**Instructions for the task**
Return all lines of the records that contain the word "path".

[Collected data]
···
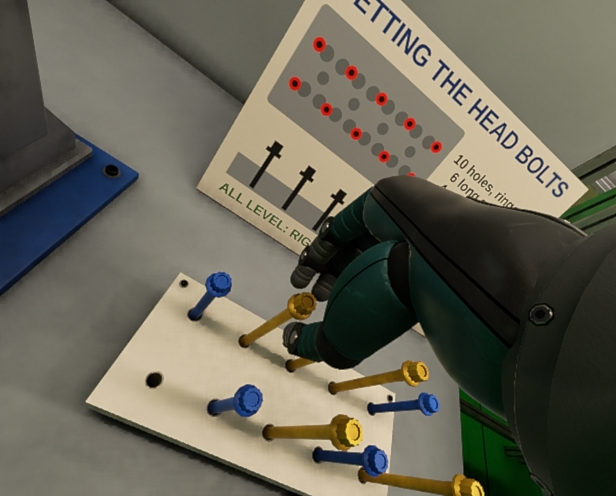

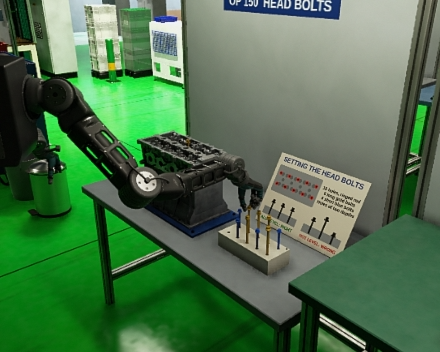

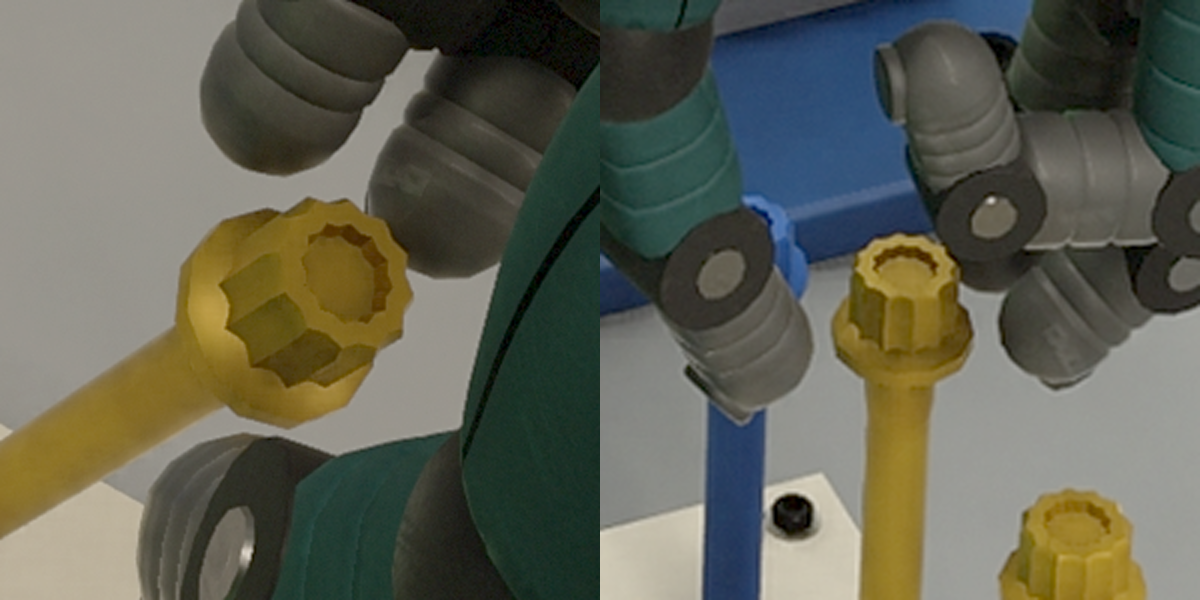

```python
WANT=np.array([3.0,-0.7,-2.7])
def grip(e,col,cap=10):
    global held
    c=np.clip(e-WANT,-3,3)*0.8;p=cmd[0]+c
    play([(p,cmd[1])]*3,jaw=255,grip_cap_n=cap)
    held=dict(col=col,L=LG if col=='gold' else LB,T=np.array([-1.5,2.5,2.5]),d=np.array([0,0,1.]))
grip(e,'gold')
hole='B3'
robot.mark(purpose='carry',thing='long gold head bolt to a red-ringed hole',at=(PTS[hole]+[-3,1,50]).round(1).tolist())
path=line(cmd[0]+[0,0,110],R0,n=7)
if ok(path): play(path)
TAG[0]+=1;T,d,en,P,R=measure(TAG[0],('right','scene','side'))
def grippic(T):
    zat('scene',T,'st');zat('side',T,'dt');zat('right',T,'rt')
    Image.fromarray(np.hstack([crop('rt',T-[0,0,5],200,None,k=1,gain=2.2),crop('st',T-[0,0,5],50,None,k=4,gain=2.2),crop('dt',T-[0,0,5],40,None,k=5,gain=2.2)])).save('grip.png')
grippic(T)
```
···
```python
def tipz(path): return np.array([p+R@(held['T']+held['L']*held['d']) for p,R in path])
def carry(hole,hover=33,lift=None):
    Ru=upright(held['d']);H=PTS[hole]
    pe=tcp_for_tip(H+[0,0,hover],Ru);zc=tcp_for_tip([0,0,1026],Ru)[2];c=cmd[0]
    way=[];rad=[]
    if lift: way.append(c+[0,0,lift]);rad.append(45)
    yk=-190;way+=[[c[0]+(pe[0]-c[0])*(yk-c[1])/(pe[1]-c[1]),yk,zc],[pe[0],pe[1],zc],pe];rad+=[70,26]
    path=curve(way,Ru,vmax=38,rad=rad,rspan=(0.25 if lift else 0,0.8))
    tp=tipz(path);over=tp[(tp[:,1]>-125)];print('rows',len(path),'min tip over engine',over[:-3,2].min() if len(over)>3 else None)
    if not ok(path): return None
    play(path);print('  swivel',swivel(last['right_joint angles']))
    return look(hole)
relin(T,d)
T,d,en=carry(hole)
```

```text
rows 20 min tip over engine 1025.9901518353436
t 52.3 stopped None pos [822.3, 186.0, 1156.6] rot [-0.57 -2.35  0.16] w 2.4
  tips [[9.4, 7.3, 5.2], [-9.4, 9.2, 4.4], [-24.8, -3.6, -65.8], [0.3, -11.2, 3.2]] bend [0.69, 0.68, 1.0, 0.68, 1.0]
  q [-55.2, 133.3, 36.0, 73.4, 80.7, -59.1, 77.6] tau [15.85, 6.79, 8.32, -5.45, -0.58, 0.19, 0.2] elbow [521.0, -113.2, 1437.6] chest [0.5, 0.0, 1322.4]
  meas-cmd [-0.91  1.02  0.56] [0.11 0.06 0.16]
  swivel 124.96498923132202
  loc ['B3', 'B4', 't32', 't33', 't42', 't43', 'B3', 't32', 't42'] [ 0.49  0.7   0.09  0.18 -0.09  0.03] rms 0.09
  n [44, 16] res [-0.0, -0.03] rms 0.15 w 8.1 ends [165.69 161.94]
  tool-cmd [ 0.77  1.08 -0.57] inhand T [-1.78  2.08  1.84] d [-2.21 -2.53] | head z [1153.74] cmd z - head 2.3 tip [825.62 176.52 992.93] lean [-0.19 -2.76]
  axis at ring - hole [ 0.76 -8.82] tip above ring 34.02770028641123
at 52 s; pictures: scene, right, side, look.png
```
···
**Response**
path=line(cmd[0]+[0,0,110],R0,n=7)
if ok(path): play(path)
def tipz(path): return np.array([p+R@(held['T']+held['L']*held['d']) for p,R in path])
    path=curve(way,Ru,vmax=38,rad=rad,rspan=(0.25 if lift else 0,0.8))
    tp=tipz(path);over=tp[(tp[:,1]>-125)];print('rows',len(path),'min tip over engine',over[:-3,2].min() if len(over)>3 else None)
    if not ok(path): return None
    play(path);print('  swivel',swivel(last['right_joint angles']))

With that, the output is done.